Estoy tratando de trabajar. Suena el teléfono. Descuelgo.

–¿Sí?

–¡Hola! ¿Con quién hablo? –me dicen.

–Es usted quien me ha telefoneado. Identifíquese usted.

Comprendo que habrá personas a las que les pareceré un antipático –muchas veces me lo parezco a mí mismo–, pero no creo que nadie pretenda que constituyo una fácil presa para los estafadores telefónicos.

–Mire, le llamo de la empresa Plutuflús Telefónic. Estamos realizando unas comprobaciones del funcionamiento de las centrales digitales que hemos instalado a Telefónica y necesitamos que usted...
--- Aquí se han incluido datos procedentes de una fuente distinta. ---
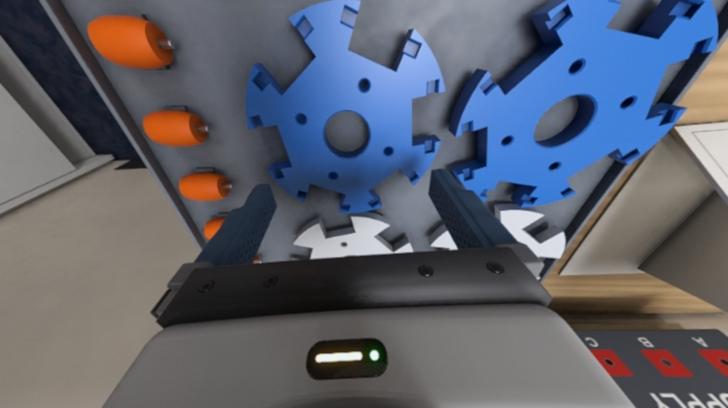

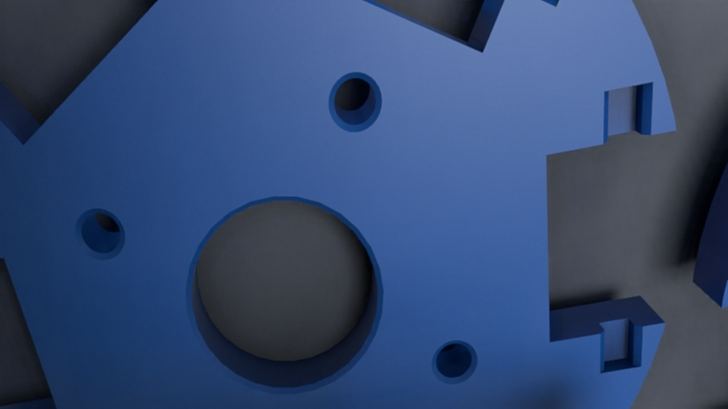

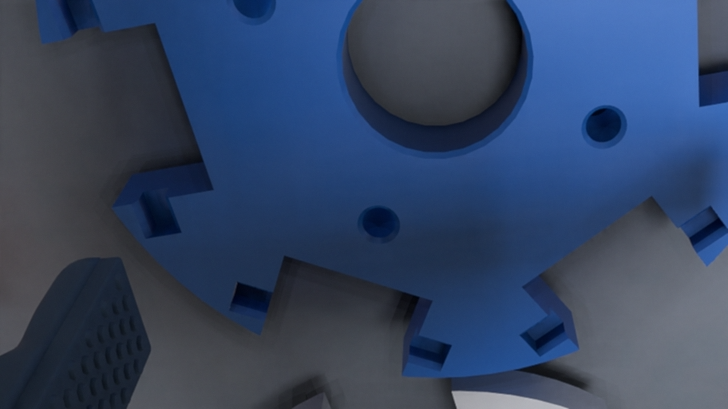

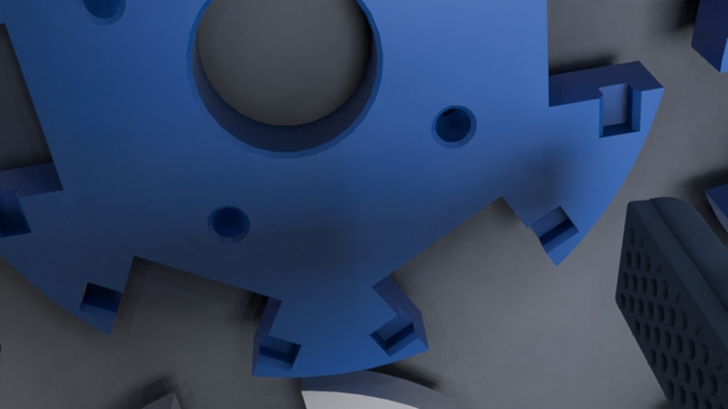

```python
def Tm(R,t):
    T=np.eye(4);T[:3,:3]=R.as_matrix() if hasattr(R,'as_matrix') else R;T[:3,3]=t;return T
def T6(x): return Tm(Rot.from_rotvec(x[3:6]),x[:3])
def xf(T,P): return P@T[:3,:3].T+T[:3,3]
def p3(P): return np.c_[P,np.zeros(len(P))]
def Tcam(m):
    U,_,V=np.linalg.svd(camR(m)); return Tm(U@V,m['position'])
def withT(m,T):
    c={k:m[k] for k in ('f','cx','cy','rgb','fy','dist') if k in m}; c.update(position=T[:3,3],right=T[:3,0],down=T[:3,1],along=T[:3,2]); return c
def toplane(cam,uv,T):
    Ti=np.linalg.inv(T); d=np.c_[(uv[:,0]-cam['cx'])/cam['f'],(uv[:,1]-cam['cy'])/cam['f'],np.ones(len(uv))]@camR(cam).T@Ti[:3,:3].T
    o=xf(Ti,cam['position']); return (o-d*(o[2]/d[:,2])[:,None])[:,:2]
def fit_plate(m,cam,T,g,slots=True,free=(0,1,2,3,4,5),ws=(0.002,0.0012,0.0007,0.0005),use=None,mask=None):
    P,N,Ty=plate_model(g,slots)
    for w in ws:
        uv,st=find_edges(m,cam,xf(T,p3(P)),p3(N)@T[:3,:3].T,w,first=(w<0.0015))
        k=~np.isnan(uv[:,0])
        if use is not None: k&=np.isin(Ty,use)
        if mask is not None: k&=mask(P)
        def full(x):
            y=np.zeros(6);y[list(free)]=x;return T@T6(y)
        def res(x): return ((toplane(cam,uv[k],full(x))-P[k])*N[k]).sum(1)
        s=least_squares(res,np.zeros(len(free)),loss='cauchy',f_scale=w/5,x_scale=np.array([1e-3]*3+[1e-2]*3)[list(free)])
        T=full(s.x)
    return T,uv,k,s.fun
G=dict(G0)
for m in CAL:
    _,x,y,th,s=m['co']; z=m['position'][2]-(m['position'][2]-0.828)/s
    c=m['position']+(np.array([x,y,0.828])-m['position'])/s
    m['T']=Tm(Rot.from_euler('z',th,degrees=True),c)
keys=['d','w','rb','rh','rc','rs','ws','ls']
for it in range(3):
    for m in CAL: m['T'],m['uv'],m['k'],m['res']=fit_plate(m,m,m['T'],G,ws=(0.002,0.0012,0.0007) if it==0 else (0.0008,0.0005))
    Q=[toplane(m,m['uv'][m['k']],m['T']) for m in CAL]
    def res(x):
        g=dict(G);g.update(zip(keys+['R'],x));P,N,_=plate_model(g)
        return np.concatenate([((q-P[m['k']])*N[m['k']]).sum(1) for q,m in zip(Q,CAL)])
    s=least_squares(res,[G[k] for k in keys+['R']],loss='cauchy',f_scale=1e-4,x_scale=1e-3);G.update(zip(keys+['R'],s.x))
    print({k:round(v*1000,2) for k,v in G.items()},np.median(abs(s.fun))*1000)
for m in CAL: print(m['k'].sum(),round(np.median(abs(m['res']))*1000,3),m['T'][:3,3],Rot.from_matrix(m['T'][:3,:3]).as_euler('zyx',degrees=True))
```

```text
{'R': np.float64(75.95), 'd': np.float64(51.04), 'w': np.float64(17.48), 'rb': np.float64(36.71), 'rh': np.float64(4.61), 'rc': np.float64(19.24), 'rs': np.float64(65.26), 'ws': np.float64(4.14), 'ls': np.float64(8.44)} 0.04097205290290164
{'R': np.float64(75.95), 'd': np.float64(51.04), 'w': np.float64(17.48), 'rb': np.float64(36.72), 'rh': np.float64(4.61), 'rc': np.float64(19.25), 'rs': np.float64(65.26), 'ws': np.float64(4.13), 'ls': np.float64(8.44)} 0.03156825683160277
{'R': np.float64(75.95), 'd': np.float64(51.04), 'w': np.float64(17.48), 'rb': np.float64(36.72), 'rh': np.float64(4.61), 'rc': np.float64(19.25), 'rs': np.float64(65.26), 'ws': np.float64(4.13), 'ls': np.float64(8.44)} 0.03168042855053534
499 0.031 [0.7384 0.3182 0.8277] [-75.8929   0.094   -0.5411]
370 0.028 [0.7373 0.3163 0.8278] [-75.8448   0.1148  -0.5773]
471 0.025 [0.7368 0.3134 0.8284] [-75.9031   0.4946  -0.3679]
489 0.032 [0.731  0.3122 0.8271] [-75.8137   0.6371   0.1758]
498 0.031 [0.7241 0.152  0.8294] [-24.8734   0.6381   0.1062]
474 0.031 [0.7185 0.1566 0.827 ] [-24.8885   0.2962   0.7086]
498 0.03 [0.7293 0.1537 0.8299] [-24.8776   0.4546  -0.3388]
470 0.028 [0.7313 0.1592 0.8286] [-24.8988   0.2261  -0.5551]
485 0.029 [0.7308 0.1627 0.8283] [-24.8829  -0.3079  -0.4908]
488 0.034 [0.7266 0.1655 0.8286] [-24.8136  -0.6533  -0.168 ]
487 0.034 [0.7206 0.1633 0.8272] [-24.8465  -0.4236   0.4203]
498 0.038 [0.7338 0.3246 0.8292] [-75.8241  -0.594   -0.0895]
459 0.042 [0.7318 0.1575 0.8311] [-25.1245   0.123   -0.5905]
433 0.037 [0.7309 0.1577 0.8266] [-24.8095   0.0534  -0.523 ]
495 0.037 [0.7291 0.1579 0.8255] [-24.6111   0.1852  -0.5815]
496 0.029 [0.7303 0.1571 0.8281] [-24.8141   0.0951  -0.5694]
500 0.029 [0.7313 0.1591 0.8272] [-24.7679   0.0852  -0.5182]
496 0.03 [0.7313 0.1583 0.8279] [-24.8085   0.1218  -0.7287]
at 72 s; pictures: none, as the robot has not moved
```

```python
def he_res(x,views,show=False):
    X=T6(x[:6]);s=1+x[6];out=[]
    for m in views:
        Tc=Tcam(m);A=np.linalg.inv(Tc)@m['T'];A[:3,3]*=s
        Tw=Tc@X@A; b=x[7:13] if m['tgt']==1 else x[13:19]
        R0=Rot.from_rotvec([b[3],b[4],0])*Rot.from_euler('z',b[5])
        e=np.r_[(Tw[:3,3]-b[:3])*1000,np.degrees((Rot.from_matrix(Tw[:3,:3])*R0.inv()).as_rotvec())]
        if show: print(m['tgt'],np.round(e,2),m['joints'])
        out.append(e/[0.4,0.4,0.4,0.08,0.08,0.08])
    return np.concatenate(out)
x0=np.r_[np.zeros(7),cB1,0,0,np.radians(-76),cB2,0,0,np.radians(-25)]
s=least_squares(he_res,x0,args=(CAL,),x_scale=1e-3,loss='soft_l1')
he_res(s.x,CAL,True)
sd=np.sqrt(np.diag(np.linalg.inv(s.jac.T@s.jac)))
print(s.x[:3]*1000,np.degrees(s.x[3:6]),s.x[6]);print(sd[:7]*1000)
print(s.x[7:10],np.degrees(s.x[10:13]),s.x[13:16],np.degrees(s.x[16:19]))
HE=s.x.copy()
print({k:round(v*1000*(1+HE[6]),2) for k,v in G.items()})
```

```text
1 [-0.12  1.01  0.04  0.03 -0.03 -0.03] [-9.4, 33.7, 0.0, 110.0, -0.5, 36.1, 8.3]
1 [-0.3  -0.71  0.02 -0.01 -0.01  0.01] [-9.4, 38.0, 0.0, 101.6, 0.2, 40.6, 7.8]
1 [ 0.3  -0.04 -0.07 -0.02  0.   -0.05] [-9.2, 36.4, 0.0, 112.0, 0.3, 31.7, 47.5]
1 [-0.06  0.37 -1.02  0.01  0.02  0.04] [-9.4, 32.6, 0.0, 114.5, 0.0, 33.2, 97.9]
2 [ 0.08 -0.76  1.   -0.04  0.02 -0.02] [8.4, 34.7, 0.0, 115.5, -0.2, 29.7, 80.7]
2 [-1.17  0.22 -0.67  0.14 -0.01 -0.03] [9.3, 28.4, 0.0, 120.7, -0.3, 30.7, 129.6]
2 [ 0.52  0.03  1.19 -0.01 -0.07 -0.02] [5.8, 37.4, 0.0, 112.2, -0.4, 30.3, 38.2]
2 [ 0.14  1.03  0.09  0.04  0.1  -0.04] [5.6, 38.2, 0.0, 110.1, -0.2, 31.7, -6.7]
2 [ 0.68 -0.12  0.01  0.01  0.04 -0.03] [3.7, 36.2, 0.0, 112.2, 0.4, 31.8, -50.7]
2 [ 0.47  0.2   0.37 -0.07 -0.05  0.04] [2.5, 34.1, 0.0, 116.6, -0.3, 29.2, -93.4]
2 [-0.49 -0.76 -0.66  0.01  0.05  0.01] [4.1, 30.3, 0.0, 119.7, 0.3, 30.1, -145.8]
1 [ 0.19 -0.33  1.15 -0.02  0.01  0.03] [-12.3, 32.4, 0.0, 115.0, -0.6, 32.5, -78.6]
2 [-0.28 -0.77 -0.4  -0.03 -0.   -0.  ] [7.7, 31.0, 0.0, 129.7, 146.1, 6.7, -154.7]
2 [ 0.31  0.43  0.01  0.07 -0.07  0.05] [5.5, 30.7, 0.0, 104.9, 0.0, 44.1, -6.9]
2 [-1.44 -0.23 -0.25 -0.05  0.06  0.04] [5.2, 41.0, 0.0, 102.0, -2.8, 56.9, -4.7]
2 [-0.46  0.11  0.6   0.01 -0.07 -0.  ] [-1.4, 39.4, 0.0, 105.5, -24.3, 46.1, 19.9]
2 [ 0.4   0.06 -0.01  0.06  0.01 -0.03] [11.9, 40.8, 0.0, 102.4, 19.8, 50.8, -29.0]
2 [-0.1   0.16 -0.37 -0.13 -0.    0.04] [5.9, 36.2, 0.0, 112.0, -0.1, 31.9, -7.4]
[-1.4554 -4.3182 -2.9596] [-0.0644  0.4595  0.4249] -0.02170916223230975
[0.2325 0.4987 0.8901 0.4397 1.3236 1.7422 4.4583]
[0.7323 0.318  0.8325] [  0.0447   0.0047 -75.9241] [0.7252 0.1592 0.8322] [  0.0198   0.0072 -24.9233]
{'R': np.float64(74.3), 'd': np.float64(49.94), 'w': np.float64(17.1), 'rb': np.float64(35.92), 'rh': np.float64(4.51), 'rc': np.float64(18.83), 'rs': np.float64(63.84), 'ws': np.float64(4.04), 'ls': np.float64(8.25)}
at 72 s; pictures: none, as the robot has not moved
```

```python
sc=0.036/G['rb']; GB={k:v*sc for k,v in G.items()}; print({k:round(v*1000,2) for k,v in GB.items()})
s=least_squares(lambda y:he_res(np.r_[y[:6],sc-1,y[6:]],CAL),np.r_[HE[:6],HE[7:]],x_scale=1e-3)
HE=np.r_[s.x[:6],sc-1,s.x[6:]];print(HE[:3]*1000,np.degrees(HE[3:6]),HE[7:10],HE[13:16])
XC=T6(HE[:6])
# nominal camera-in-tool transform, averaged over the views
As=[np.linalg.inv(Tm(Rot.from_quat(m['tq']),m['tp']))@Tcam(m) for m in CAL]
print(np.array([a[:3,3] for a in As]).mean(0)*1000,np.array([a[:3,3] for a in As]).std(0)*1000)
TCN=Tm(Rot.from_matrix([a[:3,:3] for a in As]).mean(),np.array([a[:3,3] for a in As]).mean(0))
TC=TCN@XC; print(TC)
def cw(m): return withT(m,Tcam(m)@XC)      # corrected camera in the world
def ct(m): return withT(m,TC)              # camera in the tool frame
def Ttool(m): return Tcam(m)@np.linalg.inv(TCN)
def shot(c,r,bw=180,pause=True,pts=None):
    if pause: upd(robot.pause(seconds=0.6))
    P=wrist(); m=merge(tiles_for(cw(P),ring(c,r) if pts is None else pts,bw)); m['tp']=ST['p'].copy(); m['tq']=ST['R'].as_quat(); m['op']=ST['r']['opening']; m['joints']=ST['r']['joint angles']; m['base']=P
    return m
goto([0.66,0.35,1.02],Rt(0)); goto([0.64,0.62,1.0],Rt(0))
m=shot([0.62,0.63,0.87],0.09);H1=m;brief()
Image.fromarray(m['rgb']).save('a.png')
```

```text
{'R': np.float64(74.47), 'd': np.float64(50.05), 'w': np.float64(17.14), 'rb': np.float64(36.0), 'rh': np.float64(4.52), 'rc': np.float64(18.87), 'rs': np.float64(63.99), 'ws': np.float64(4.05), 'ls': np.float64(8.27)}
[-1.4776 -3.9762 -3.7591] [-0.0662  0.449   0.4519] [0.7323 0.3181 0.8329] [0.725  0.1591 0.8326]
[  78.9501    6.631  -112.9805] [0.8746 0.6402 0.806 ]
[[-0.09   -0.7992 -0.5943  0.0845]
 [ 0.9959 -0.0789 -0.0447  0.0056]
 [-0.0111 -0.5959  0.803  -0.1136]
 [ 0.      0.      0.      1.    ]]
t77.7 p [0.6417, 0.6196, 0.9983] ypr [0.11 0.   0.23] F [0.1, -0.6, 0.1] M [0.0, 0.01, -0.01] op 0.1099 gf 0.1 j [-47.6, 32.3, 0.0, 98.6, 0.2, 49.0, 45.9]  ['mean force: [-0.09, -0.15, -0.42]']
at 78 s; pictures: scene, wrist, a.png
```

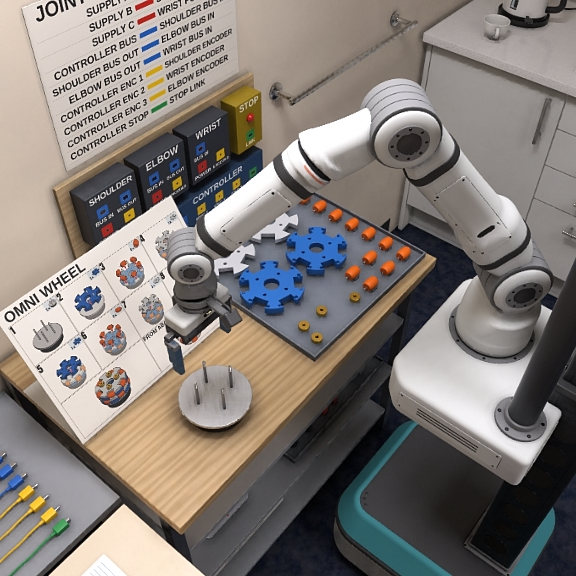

–Eh, eh, eh. Pare el carro. Para empezar, desconozco la existencia de Plutuflús Telefónic. En segundo lugar, no sé si usted trabaja o no para esa empresa, pero su mera afirmación no constituye prueba alguna de ello. En tercer lugar, tampoco me consta que esa empresa sea digna de confianza. En cuarto término, me es perfectamente indiferente que ustedes hayan instalado o no a Telefónica tales o cuales centrales digitales: supongo que habrán cobrado a Alierta y a su sobrino lo suficiente como para costearse las comprobaciones. En quinto...

Pip, pip, pip...

La jovencita ha tirado la toalla. Asustada por mi airada combatividad, pero asustada, sobre todo, por la posibilidad de que en el ínterin pudiera estar haciendo las gestiones necesarias para localizar el origen de su llamada y pillarla con las manos en la masa.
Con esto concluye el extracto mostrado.